In your music there's always been a strong influence of cowboy music. Is it because of your family's friendship with Roy Rogers?
"Yes, a lot of it. And also, I think, when I was a kid, we just had a couple of TV stations and on Saturday mornings they would be mixed up cowboy shows and cartoons. So you watched the cartoons until they ended and then the cowboys shows started. So even in a very young age I desired to ride horses and to see some really open space. I grew up in cornfields in Illinois and we had a lot of horses out there. A lot more work horses, big work horses and I'd go to my friends' houses and ride their horses. We lived in a town, so we didn't need any horses."
What is your fondest memory of Roy Rogers?
"My very favorite of Roy is in the sixth grade, I was 12 years old and I took the train out and visited my grandparents, who lived very close to Roy and Dale and my uncle was in the same block as well. There were four corners of a block and I got to go over to Roy and Dale's house and have TV dinners with them. And their daughter Dottie was still living in their home. She was probably 15 or 16 at the time. It was a real big deal for me, because I kind of got to hang out with her and they treated me like I was family. It was pretty neat."

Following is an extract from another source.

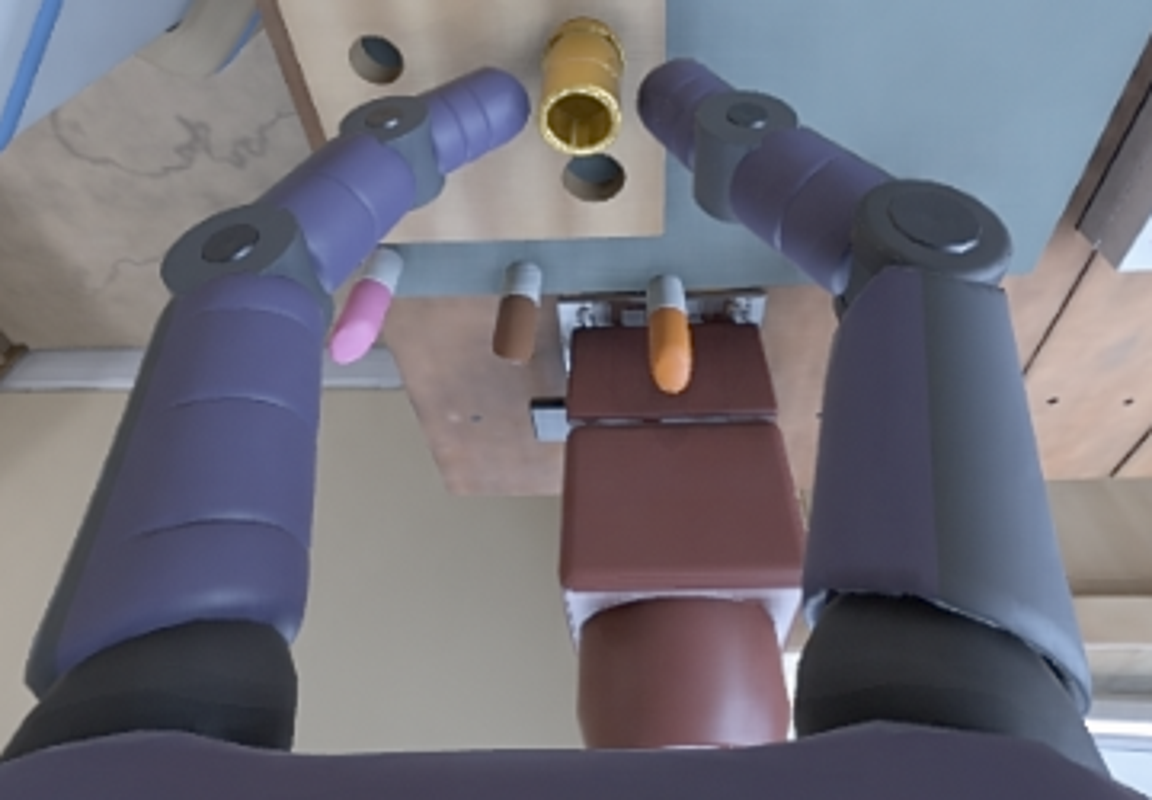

The very first album of yours that I heard was Simpatico and I remember how blown away I was with the video for "One More For The Road". What is your favorite memory of Chet?

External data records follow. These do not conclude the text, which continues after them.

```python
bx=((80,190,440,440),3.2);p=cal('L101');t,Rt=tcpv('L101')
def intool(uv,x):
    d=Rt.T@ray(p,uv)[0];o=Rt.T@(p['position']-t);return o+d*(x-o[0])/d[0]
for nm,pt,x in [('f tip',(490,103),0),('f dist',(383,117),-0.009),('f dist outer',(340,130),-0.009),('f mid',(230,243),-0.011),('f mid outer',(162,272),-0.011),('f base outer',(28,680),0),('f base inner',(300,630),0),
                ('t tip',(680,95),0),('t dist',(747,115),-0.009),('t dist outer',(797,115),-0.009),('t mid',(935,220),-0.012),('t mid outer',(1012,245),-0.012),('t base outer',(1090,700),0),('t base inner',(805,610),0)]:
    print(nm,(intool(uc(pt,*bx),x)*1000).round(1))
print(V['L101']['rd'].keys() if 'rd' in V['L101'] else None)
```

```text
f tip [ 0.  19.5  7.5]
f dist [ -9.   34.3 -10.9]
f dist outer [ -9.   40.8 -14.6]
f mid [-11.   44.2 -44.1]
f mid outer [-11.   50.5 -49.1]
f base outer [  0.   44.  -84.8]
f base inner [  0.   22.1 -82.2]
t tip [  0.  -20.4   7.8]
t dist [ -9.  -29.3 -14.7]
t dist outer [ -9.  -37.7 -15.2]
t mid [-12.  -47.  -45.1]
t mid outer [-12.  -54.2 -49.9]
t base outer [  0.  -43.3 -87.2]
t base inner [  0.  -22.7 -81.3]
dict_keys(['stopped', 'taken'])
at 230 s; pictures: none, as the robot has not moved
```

"Oh gosh. I was very close with Chet, so I have lots of, lots of memories. I think one of my favorite ones is probably how I met him, which was on the Ralph Emery show. It was my first time on television and Ralph invited me on the show, because I was performing at Dollywood. And Chet had already performed, so I sat down on the couch and he had been given a flyswatter, something to smack the bugs with, from someone in the audience. And I was very nervous and I kept tapping my feet on the ground and it was making the couch go up and down from me being so nervous and he slapped me on my knee with the flyswatter and told me to calm down. And that was the way that I met Chet and from that point we were best friends."
"And both of us, as time went on we got to know each other, we always were calling each other down for things. One of the things about friendship that was kind of fun was the fact that we were like brother and sister, of course there was a lot of years apart from each other, but lot of times that we were ready to go on stage I would smack him on the back and say 'stand up straight, you're looking like an old man!' (laughs)
I also love the Swing album that you did. Some time ago I interviewed Ray Benson, who produced this record. We talked about it and he said that he was sorry he didn't get to see you that often anymore. He literally said that you had done the album and disappeared.
"He said that I did that and disappeared?" (laughs) "You know, with him living in Austin and we living up here in Nashville it's really hard. And he's on the road a lot, more than me, so that's been the kind of a thing. I really wanted desperately for us to do some touring together with that record, maybe we'll still get it done."
They're just working on the second Willie Nelson at the Wheel album. Would you like to do one more album with him?
"Yeah, I would. We had a good time and it was very live kind of recording. We were in the same room in the same time, except for the drummer, you know."
What influenced the choice of songs for the American Folk Songbook?
"That is really kind of a tribute to my school and my music programme in my school. When I was about ten years old, we had a teacher that was just really passionate about music. And we had a book that was loosely based on American building, the way that America was built. A lot of the songs were sort of attached to the stories about pushing west or the iron workers. Erie Canal is a song about how they tied the country together, so they could get products across. So we were kind of getting a history lesson at the same time we were getting a music lesson. And me that I loved music as much as I did, it seems fun to me that I didn't know I was learning as much as I was."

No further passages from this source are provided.